Это была по-настоящему захватывающая сцена, хотя некоторые, возможно, сочли, что неожиданно выбившиеся из-под шляпы в огромном количестве густые длинные волосы изрядно испортили впечатление от смерти злодея. Публика громко вызывала Гуго, и он с большим достоинством выходил кланяться, ведя за руку Хейгар, чье пение рассматривалось как самое замечательное в спектакле, более замечательное, чем все остальное, вместе взятое.

Четвертое действие представляло отчаявшегося Родриго на грани самоубийства после сообщения о том, что Зара изменила ему. Но в последний момент, уже приставив кинжал к сердцу, он слышит под окном прелестную песню, из которой узнает, что Зара верна ему, но находится в опасности и что он может спасти ее, если пожелает. В окно брошен ключ, который откроет дверь, и в порыве восторга Родриго рвет свои цепи и бросается вон из темницы, чтобы найти и спасти возлюбленную.

Пятое действие открывалось бурной сценой между Зарой и доном Педро. Он требует, чтобы она удалилась в монастырь, но она не желает и слышать об этом и, излив трогательные мольбы, готова лишиться чувств, когда врывается Родриго и требует ее руки. Но он беден, и дон Педро отказывает ему. Герои отчаянно кричат и жестикулируют, но никак не могут прийти к согласию, и Родриго уже собирается унести измученную Зару, когда входит робкий слуга с письмом и мешком от Хейгар, которая таинственно исчезла. В письме она объявляет присутствующим, что завещает юной паре несметные богатства, и угрожает обречь на ужасную кончину дона Педро, если он будет противиться их счастью. Мешок развязан, и жестяные деньги сыплются на сцену, пока вся она не начинает блестеть, поражая великолепием. Это окончательно обезоруживает «сурового родителя». Он уступает без звука, все сливаются в радостном хоре, и занавес закрывает влюбленных, опустившихся на колени, чтобы получить благословение дона Педро, в позах, исполненных самой романтической грации.

Последовавшие бурные аплодисменты натолкнулись на неожиданное препятствие, ибо складная кровать, на которой был возведен «бельэтаж», неожиданно закрылась и тем подавила энтузиазм публики. Родриго и дон Педро бросились на помощь, и все были извлечены целыми и невредимыми, хотя многие не могли говорить от хохота. Едва волнение улеглось, как появилась Ханна с поздравлениями от миссис Марч и приглашением к ужину.

Приглашение явилось приятным сюрпризом даже для актеров, а когда они увидели стол, то переглянулись в изумлении и восторге. Конечно, мама часто старалась устроить для них маленькое угощение, но столь великолепное пиршество, как это, было неслыханным с давно ушедших в прошлое дней достатка. Здесь было мороженое, и даже двух видов – розовое и белое, торт, фрукты и совершенно умопомрачительные французские конфеты, а в центре стояли четыре больших букета оранжерейных цветов!

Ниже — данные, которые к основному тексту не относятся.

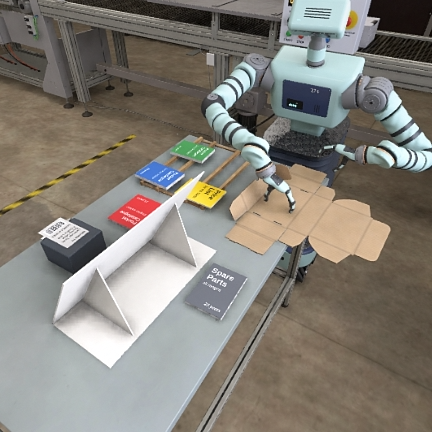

Все были поражены и, затаив дыхание, уставились сначала на стол, а затем на миссис Марч, которая, судя по ее виду, необычайно наслаждалась происходящим.

– Кто это сделал? Феи? – спросила Эми.

– Это Санта-Клаус [11 - Рождественский Дед Мороз, приносящий подарки детям.], – сказала Бесс.

– Это мама! – И Мег улыбнулась самой нежной улыбкой, несмотря на свою седую бороду и лохматые белые брови.

– У тети Марч было хорошее настроение, и она прислала нам этот ужин! – воскликнула неожиданно осененная этой мыслью Джо.

– Не угадали. Это прислал старый мистер Лоренс, – улыбнулась в ответ миссис Марч.

– Мистер Лоренс! Да как это ему такое в голову пришло! Ведь мы его совсем не знаем! – воскликнула Мег.